Het nieuwe bekostigingsmodel in de ggz, waarin geen dbc’s meer worden vergoed maar zorgprestaties, vindt breed bijval in het veld. Wel moet het nog verder worden doorontwikkeld, stellen de veldpartijen.
Er komt een nieuw bekostigingsmodel voor de generalistische basis ggz, gespecialiseerde ggz en forensische zorg. De Nederlandse Zorgautoriteit (NZa) heeft deze week het advies hierover aangeboden aan het ministerie van Volksgezondheid, Welzijn en Sport (VWS) en het ministerie van Justitie en Veiligheid (JenV).
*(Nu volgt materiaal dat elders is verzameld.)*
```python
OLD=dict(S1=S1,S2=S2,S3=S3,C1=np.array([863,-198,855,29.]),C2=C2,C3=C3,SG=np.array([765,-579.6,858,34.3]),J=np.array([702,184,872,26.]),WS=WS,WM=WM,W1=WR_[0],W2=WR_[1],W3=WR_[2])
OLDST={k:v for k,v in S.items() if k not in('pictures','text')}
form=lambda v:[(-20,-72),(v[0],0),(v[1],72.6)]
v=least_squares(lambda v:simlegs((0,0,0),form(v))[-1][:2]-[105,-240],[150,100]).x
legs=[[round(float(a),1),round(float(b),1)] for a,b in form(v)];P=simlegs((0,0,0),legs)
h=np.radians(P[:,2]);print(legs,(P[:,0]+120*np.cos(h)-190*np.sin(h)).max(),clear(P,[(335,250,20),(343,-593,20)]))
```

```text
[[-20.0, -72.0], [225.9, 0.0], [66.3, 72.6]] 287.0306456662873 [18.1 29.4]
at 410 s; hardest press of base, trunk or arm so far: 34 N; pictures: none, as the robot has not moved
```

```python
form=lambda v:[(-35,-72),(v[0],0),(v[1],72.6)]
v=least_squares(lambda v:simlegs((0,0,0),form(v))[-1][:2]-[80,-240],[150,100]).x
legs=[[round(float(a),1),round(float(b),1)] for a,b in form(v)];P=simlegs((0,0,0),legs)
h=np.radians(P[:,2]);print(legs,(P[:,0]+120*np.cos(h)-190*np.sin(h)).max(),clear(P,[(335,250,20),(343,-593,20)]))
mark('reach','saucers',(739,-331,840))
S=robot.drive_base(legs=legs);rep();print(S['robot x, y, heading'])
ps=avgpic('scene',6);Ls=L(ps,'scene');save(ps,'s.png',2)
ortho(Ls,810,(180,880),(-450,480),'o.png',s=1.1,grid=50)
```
Het huidige bekostigingsmodel in de ggz moet per 2022 worden vervangen.
Die tijd is ook wel nodig, want het model moet op verschillende punten verder uitgewerkt en getoetst worden, benadrukken verschillende partijen in het veld. De partijen zijn het er over eens dat het zorgprestatiemodel bekostiging eenvoudiger en transparanter maakt. Daadwerkelijk geleverde zorg zou beter weerspiegeld worden in zorgprestaties dan in diagnose behandel-combinaties (dbc’s). Tarieven sluiten daarmee beter aan op de behandelinzet en behandelsetting. Prestaties zijn daarnaast eenvoudiger, herkenbaarder en controleerbaarder voor de patiënt, aldus de NZa en andere betrokken partijen.
Zorgclustermodel
De verdere uitwerking van de zorgvraagtypering wordt losgekoppeld van de invoering van het nieuwe bekostigingsmodel. Mede op advies van de Nederlandse Vereniging van Ziekenhuizen wordt nogmaals kritisch gekeken naar het zorgclustermodel. Ook de ggz-sector was niet unaniem positief over dit model, dat afkomstig is uit Engeland. De NZa verplichtte in 2017 een aantal zorginstellingen om proef te draaien met het zorgclustermodel. Het aantal vrijwillige aanmeldingen om te gaan werken met dit model was laag.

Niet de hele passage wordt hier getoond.